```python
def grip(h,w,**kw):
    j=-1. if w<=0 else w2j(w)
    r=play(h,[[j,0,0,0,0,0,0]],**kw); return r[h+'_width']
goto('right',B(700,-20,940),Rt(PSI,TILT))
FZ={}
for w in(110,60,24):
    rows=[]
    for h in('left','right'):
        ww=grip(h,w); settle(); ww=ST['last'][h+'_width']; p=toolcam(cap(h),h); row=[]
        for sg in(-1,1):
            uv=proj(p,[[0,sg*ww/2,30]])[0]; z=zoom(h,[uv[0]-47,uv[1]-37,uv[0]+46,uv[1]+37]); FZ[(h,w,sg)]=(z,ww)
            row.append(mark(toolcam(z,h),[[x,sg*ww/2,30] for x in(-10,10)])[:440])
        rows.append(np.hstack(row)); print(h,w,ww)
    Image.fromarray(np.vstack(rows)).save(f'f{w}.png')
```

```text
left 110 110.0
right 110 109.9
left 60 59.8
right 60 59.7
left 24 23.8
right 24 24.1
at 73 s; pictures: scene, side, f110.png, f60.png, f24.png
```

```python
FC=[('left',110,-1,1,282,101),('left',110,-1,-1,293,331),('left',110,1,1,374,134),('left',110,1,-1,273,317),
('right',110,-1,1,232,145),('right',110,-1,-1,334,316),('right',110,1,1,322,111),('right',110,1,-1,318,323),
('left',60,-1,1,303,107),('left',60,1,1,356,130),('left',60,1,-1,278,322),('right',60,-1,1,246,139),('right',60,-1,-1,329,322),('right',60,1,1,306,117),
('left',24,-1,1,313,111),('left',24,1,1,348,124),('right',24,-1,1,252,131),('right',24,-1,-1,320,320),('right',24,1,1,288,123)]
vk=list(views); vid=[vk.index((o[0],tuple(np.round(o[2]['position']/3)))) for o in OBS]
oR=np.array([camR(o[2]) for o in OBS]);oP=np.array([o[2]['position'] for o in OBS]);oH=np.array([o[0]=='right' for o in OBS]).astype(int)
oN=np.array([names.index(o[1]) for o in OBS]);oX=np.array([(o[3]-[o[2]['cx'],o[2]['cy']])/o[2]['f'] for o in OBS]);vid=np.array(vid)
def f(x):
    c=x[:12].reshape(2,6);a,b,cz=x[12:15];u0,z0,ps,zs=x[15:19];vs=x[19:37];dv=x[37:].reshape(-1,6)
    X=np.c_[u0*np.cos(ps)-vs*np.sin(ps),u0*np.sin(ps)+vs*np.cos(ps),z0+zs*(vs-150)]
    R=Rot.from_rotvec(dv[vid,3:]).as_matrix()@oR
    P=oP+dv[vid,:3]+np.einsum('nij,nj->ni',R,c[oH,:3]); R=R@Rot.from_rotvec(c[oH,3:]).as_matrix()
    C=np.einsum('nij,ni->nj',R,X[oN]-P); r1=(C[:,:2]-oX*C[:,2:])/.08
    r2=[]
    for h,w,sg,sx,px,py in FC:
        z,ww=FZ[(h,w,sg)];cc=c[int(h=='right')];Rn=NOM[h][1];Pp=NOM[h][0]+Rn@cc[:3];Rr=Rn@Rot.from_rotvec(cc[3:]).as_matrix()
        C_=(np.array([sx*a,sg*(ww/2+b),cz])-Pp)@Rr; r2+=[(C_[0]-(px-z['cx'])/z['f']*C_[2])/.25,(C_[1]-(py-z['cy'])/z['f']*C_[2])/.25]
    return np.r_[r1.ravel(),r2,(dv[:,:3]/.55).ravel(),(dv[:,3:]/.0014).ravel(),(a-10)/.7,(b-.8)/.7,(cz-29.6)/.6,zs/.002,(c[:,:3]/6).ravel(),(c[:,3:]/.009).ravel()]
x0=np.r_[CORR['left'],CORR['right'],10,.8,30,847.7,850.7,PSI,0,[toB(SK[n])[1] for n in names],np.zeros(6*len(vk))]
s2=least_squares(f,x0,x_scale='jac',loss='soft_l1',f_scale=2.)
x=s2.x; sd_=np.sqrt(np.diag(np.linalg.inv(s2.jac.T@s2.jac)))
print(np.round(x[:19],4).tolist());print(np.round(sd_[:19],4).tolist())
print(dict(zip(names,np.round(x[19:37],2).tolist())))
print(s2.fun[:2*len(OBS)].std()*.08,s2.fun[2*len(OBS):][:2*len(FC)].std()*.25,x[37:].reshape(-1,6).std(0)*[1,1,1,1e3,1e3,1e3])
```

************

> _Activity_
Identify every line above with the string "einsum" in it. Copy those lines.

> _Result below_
    P=oP+dv[vid,:3]+np.einsum('nij,nj->ni',R,c[oH,:3]); R=R@Rot.from_rotvec(c[oH,3:]).as_matrix()
    C=np.einsum('nij,ni->nj',R,X[oN]-P); r1=(C[:,:2]-oX*C[:,2:])/.08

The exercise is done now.